AIDS Alert International: Prevention report finds worrisome financial gaps
AIDS Alert International: Prevention report finds worrisome financial gaps
International HIV experts provide analysis
Despite worldwide attention on sub-Saharan Africa and its AIDS epidemic, there is far too little access to HIV prevention services around the world, according to a recent report by the HIV Prevention Working Group.
"Our report shows that global access to prevention is severely limited in all regions, with one in five who have the need having access," says Helene Gayle, MD, MPH, director of HIV, TB and Reproductive Health Programs at the Bill & Melinda Gates Foundation. Gayle and other HIV experts spoke about the HIV Prevention Working Group report at a recent media teleconference.
In sub-Saharan Africa, only 6% of people have access to counseling and testing, and only 1% of pregnant women have access to treatment to prevent mother-to-child transmission, the report states.1
The HIV Prevention Working Group consists of a panel of 40 leading public health experts, clinicians, and researchers, and was convened by the Bill & Melinda Gates Foundation and the Henry J. Kaiser Family Foundation.
The prevention gap could be addressed once a funding gap is bridged, the report suggests.
Global funding for HIV prevention efforts, excluding the wealthier nations, amounted to $1.9 billion in 2002, which is only one-third of the estimated $5.7 billion needed to reach everyone who needs HIV prevention services, the report says.
"Without an immediate scale-up of HIV prevention services, we’re very likely to see an exploding of HIV in countries where HIV is emerging and a continuing devastation in many countries in Africa," Gayle says.
For example, in sub-Saharan Africa, the Working Group’s analysis shows that current prevention spending amounts to $927 million, against a need of $1.5 billion. And in Asia and the Pacific, where AIDS has not yet exploded, the spending gap is even more pronounced. The report estimates a need for $1.9 billion to be spent on prevention, while only $421 million was spent in 2002.1
The stakes are particularly high in China and India, where populations exceed one billion. For example, if prevention measures aren’t implemented immediately in China, there could easily be 10 million people infected with HIV by 2010, which is 10 times the number currently infected, says Yiming Shao, MD, of China’s National Center for AIDS/STD Prevention and Control.
"So the situation is really at a critical point," Shao says. "The good news is that the central government of China and the committee of the country have been alerted to the situation, and in the past two to three years, several positive things have been happening."
China has a new five-year AIDS action plan, and the government has permitted more intervention and prevention measures. Even though the country has been heavily hurt by the severe acute respiratory syndrome (SARS) epidemic, that is only a short-term emergency, Shao says.

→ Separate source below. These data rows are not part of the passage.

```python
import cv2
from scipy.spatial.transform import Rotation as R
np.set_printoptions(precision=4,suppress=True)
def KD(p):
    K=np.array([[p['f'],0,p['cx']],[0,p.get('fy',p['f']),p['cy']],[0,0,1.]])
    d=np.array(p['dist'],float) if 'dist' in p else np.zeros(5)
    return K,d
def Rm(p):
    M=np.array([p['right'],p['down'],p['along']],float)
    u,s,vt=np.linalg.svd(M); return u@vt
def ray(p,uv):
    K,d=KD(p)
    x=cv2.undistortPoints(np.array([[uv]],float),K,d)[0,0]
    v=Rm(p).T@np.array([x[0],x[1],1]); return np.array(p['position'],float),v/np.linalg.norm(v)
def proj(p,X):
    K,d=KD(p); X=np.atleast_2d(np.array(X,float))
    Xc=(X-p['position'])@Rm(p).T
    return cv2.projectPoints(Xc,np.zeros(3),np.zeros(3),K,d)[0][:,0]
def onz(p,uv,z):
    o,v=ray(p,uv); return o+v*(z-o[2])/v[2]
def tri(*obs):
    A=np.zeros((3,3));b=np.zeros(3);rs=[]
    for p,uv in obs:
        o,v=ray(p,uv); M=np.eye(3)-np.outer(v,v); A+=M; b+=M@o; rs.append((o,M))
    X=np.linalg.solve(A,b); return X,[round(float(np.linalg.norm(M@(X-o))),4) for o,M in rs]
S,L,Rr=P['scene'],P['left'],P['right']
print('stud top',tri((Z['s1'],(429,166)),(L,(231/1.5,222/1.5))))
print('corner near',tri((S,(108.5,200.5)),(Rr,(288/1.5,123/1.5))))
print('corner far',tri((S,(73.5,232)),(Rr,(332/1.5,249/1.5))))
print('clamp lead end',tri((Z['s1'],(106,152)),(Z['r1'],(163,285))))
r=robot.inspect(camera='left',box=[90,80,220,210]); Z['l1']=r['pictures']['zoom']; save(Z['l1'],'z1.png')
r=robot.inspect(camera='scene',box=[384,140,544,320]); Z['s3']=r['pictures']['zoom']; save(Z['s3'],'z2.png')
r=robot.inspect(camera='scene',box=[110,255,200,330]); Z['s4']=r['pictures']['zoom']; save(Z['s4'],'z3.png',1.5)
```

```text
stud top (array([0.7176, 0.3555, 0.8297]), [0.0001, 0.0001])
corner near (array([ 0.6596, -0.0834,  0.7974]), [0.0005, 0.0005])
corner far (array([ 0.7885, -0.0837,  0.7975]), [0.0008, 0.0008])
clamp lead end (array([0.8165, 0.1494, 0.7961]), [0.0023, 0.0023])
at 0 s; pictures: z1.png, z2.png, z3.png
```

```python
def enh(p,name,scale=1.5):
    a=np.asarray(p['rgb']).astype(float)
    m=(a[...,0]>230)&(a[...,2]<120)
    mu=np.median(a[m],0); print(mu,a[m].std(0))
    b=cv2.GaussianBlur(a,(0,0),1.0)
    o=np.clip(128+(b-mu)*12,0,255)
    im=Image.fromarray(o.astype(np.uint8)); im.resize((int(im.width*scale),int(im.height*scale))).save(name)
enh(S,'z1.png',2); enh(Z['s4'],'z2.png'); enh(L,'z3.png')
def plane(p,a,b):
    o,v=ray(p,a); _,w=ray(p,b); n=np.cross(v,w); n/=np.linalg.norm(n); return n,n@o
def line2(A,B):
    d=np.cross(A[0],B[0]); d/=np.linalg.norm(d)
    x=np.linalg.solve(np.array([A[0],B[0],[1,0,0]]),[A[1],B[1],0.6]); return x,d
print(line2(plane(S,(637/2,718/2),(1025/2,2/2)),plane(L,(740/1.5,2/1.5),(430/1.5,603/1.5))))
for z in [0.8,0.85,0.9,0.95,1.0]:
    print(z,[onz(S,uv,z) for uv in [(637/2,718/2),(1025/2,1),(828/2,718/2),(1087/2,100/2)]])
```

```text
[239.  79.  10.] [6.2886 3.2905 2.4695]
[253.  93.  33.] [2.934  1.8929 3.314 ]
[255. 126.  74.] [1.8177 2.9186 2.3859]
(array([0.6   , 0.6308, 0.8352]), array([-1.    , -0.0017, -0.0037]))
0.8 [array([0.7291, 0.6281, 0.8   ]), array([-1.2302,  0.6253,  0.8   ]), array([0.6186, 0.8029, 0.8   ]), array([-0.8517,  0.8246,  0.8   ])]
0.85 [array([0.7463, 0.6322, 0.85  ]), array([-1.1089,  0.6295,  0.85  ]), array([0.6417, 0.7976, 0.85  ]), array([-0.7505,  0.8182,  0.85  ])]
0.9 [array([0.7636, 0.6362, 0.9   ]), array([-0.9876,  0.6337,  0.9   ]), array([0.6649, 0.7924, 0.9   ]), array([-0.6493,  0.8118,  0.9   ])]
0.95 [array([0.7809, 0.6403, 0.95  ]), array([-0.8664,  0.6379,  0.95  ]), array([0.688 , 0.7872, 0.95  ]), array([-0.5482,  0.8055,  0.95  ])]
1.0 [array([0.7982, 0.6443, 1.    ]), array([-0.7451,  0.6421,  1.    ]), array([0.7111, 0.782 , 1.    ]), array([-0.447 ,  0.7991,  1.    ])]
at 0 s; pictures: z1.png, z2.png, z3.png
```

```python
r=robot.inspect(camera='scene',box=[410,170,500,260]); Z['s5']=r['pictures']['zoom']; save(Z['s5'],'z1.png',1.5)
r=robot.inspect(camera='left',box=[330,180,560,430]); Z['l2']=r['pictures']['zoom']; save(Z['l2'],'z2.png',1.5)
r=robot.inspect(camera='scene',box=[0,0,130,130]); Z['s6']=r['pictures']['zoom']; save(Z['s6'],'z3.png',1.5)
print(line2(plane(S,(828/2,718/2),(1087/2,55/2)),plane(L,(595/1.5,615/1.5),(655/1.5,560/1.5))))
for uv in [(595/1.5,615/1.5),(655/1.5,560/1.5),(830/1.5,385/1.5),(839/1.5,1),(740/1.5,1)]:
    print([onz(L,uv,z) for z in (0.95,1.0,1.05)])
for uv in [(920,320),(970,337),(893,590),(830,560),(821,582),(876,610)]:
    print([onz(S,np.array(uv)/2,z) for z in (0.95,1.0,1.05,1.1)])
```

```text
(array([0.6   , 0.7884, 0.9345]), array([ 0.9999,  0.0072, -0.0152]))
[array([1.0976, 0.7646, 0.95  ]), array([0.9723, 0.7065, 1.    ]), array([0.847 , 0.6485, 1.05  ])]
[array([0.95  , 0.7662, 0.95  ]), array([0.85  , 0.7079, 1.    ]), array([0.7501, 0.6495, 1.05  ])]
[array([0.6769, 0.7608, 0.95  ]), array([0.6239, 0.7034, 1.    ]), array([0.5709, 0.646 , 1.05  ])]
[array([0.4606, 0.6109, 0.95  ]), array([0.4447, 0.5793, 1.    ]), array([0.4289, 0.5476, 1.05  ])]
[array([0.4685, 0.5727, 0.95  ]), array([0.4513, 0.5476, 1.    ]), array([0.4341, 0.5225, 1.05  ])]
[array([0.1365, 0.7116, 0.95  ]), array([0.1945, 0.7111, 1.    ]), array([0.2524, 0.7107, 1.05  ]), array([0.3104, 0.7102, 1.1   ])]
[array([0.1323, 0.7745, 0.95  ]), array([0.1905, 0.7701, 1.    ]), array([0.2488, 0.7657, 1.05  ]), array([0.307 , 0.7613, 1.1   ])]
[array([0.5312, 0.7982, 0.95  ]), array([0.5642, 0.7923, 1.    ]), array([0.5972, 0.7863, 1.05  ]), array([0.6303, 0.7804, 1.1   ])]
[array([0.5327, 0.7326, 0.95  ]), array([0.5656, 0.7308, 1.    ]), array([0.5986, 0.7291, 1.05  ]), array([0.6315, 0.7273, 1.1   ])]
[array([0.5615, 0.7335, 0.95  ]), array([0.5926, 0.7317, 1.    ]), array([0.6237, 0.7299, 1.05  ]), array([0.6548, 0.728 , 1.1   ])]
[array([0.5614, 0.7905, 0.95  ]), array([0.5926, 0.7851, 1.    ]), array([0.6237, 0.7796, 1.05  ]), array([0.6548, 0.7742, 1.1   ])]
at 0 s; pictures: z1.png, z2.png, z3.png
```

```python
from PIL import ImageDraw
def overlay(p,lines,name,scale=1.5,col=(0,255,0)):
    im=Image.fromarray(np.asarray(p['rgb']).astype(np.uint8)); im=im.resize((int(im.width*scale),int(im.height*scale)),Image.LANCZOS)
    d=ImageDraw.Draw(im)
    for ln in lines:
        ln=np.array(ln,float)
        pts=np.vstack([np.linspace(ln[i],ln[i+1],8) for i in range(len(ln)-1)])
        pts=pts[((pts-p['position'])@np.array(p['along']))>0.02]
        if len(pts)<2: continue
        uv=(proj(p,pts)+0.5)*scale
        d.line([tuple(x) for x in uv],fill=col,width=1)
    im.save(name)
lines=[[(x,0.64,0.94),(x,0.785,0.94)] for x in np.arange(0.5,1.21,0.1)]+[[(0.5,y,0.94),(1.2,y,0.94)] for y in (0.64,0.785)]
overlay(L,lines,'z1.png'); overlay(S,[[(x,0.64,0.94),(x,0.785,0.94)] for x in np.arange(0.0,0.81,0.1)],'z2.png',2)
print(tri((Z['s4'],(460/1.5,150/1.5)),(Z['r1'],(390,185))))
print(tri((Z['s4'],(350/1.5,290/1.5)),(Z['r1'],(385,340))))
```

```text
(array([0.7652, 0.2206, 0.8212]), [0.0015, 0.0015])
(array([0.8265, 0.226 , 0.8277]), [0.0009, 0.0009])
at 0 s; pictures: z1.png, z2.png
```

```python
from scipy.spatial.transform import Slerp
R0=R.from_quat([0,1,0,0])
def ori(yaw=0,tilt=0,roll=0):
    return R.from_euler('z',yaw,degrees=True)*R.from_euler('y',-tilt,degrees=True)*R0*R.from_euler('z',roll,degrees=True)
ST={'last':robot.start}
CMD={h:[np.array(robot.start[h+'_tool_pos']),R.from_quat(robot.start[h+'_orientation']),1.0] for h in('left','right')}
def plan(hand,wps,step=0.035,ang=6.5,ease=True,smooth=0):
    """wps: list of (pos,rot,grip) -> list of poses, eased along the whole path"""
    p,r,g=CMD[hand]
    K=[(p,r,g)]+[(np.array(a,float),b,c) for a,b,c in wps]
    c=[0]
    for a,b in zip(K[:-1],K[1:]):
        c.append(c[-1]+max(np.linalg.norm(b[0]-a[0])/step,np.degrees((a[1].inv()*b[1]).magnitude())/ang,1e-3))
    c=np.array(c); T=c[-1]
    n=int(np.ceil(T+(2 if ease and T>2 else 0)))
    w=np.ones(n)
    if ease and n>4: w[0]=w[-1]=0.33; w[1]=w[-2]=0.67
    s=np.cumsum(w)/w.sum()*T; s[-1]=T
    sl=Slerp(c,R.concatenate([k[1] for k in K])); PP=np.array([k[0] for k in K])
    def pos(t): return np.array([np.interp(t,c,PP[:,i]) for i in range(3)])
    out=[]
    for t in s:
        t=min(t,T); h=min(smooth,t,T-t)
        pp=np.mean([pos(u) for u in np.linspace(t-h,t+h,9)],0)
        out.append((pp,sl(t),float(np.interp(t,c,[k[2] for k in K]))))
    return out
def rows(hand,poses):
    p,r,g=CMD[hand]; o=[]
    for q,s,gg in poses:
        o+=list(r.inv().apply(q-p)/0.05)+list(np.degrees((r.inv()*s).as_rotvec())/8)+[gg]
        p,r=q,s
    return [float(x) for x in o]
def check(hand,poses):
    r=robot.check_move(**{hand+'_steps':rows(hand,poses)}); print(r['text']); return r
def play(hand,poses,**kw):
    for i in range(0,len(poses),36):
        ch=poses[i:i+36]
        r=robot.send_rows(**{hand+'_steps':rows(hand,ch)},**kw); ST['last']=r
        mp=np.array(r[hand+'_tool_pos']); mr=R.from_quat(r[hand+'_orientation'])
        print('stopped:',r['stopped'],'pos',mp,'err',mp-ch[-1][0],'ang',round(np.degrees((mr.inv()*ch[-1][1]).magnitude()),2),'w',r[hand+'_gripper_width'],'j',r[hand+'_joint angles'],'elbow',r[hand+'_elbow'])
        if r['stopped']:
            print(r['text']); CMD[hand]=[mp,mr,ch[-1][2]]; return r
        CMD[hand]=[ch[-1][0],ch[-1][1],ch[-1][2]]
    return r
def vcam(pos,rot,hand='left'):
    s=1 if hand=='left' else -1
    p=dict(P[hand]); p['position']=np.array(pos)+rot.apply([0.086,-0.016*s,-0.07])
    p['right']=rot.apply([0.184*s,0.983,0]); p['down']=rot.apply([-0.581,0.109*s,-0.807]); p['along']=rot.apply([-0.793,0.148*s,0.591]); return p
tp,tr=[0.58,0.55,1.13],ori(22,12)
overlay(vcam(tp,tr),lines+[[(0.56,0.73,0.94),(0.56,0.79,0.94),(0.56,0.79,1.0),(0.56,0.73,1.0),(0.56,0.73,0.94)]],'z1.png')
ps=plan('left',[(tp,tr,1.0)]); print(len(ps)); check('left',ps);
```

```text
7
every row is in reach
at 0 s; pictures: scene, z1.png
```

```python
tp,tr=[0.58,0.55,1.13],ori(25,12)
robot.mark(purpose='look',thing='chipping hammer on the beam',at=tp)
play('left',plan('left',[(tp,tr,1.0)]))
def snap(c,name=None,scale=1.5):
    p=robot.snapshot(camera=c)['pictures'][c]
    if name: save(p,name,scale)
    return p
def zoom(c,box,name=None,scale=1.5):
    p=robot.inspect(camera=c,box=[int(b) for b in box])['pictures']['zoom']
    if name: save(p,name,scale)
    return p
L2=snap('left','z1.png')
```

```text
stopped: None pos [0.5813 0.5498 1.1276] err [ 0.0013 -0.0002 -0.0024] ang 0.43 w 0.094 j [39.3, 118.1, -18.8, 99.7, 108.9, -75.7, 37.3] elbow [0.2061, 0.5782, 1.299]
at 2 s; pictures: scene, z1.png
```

In the long run, the public health sector will be strengthened by the SARS fight, and it may have a positive effect on the fight against AIDS, Shao adds.
India’s AIDS epidemic is poised to make an even more dramatic impact, according to the report.
Some U.S. intelligence reports project that up to 25 million new infections could occur in India between 2002 and 2010.1
The funding gap estimates were based on a lengthy analysis of current best practice prevention programs, an assessment of what HIV prevention services are available in low- and middle-income countries, and assumptions concerning program capacity in these countries, says Catherine Hankins, MD, of UNAIDS in Geneva, Switzerland.
"The cost of different prevention programs is the cost at the country level, and it doesn’t include funds to strengthen the infrastructure to deliver these programs," Hankins says. "This will provide life skills for teachers, but not money for training new teachers and new schools, so these are bare-bones estimates."
HIV Prevention Working Group members emphasize that the numbers are calculations based on their analysis.
"The numbers in this report are estimates, ballpark figures," says Drew Altman, PhD, president of the Henry J. Kaiser Family Foundation.
"But we felt it was best to do the best we could to generate some numbers, because without these estimates, we don’t know what we’re spending on prevention now or what we need to spend," Altman says.
"Does a roughly $4 billion spending gap sound unattainable?" he says. "It doesn’t to me, because I spend most of my life working on domestic efforts."
By comparison, it would cost the United States about $40 billion to provide prescription drug coverage to senior citizens, Altman says.
"Secondly, the report found that developing countries themselves spend about as much on prevention as the wealthy donor nations spend, so the developing nations are making a significant effort," Altman says. "With the possible exception of the United States and the United Kingdom, in absolute dollar amounts, the amounts given for prevention by wealthy donor nations are actually quite small, and they look like what you’d expect from a private foundation more than a major country."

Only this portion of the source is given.